By the time I realised that it was the gards, it was way too late to attempt to stop in time. In a panic, I decided to turn the right indicator on to lessen the offences I was about to commit in front of them. Thanks to the muffs, combined with my lack of familiarity with this machine, I engaged every switch on the left handlebar except the indicators.
So there I was, speeding through a red light on a bike that I wasn’t insured on without indicating, beeping the horn and flashing the headlight at a Garda car, facing the direction that I was headed, in perfect position to give chase.
For once I was happy about the heavy traffic on Blackrock Main Street. I flung the XBR through every sniff of a gap that opened up in front of me, checking my mirrors for flashing lights pursuing me every chance I got. The lights never appeared, but I still drove past the drop off that I had for the main street as a precaution, opting to deliver it on the rebound on my own machine and risk the wrath of my base controller instead of that of the gardaí.
I went straight to Dun Laoghaire and gave Jimmy back his bike, advising him to bypass Blackrock on his way in. I vowed that there would never be handlebar muffs on my bike - ever!
“Four Sean.”
“Four Sean, good morning. You ready to go there?”
“I suppose so. I’ll be workin’ on Vinno’s Cary Grant today.”

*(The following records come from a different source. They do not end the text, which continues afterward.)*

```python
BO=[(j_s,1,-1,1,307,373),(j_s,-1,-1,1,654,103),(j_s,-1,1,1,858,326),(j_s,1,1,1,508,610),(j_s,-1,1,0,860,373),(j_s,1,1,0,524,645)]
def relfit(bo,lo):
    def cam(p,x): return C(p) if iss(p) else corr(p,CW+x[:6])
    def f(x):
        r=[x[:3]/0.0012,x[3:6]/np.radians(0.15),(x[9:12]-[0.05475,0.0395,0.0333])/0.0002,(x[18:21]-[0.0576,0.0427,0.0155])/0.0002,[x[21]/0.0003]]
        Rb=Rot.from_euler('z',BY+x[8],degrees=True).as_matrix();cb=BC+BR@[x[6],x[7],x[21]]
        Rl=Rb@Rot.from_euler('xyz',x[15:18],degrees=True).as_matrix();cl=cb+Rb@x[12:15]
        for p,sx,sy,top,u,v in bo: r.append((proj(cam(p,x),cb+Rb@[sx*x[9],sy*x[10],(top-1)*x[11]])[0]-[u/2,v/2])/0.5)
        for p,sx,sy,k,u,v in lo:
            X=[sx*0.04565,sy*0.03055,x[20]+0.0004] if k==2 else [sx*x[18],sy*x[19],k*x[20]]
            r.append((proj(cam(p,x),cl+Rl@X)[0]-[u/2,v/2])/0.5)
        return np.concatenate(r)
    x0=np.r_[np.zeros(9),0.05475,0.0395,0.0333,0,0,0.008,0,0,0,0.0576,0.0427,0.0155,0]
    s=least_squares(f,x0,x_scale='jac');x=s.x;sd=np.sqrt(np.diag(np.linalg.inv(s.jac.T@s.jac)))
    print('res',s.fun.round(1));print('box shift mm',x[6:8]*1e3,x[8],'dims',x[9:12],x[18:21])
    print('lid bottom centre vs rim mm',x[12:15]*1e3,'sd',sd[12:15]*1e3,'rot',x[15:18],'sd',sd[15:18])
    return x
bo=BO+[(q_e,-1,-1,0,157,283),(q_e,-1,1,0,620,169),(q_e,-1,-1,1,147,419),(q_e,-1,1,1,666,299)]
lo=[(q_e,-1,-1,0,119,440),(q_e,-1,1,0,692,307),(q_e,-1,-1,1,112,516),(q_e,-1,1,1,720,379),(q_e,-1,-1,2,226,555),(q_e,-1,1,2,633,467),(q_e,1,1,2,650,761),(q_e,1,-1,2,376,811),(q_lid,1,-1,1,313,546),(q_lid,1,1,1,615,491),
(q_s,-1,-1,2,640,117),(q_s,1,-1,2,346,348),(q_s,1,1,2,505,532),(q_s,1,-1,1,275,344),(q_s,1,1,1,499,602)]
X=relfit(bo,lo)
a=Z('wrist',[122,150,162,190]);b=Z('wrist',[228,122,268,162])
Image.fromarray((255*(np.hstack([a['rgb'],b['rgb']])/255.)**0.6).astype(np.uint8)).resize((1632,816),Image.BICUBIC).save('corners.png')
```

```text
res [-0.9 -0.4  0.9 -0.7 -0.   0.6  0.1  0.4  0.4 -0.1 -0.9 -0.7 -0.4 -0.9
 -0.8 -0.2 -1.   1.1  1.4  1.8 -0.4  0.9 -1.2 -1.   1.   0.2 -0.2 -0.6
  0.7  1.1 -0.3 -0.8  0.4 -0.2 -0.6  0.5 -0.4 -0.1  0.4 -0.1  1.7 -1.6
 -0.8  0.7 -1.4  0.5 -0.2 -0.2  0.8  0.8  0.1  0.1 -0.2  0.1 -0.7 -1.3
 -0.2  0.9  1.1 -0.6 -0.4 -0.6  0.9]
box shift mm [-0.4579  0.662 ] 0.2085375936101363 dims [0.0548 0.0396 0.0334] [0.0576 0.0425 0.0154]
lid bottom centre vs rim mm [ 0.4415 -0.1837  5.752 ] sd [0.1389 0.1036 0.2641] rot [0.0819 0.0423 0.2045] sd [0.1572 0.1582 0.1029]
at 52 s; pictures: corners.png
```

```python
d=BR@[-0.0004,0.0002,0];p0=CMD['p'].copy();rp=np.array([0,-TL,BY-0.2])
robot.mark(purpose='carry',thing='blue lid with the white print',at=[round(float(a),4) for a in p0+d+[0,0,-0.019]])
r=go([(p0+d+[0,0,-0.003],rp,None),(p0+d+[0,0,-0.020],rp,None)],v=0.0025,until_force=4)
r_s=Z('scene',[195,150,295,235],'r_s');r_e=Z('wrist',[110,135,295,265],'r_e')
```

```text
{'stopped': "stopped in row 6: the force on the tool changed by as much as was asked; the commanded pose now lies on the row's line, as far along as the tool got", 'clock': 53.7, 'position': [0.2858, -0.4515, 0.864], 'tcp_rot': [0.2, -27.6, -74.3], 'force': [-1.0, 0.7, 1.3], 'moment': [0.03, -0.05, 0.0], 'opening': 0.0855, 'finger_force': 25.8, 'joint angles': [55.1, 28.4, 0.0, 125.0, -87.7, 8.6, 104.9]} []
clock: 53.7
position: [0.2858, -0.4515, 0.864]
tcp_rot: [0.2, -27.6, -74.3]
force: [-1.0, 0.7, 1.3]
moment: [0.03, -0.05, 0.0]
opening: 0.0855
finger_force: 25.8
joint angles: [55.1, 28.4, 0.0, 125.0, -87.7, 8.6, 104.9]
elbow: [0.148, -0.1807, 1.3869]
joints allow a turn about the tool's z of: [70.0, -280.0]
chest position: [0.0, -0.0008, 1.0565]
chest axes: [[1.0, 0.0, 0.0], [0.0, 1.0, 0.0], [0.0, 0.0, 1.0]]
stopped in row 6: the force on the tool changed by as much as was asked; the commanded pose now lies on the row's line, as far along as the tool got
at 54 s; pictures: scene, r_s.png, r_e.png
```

“No bother. I have one in Prescon in Sandyford comin’ into Baggot Stree’.”
“Roger.”
“Steady as she goes today, Sean, let’s not have any tragedies.”
“Roger.”
Opening the front door was like opening the door of a deep freeze. Battling against the ever more palpable urge to wimp out of this day and end my career as a courier before having to drive on icy roads, I rolled the little 125 out of the hall and onto the icy path outside the front door, almost losing my footing in the process.
The adrenalin rush after nearly crashing but saving myself was the first of many such perverse thrills that I was going to experience that day. By the time I got to Prescon I had saved the bike from hitting the deck twice by stomping my feet, wrenching the bars and flinging my weight as much one way or the other as I deemed necessary.
The instant that you lose control of a motorbike is a particularly sickening one, all the more so once you have experienced a few crashes. Naturally, when you manage to save the machine after losing it, the contrasting buzz makes you feel ten feet tall. Having succeeded in keeping the little machine vertical, despite the best efforts of the ice, all the way to Prescon I was feeling strangely jubilant, as I stomped into the reception to face the narky old dragon of a receptionist whose lair it was.
The wizened old hag had never been anything other than a pressure inducing malcontent who couldn’t give an envelope to a courier without whinging about how long it had taken for him to get there or delivering stern warnings about how soon she wanted it delivered or both.
I had grown to truly loath the woman and to expect nothing but crap off her. I approached her desk with the usual trepidation, defensive retorts about the conditions on the tip of my tongue. She took me completely by surprise.
“Wow! I didn’t think any of you guys would be out on your bikes today. Such courage! You take your time with that delivery and all of your other ones. The most important thing in this weather is that you don’t get hurt. Good man!”
“Er…thank you.” All I could do was smile, as I made my stunned way outside, where fresh snow was now falling quite heavily.
My head had been so full of dread and woe about working in this weather that it hadn’t occurred to me that people in general were going to be quite sympathetic to the suffering of couriers in these conditions. If everybody’s attitude to me was to improve by as much as this receptionist’s, then today might not be so bad after all.
Men feel like men when they have something to endure, par
ticularly if it can be perceived to be out of duty. Men feel like real men when they endure without complaining. Men who endure without complaining and then get praised for it feel like heroes.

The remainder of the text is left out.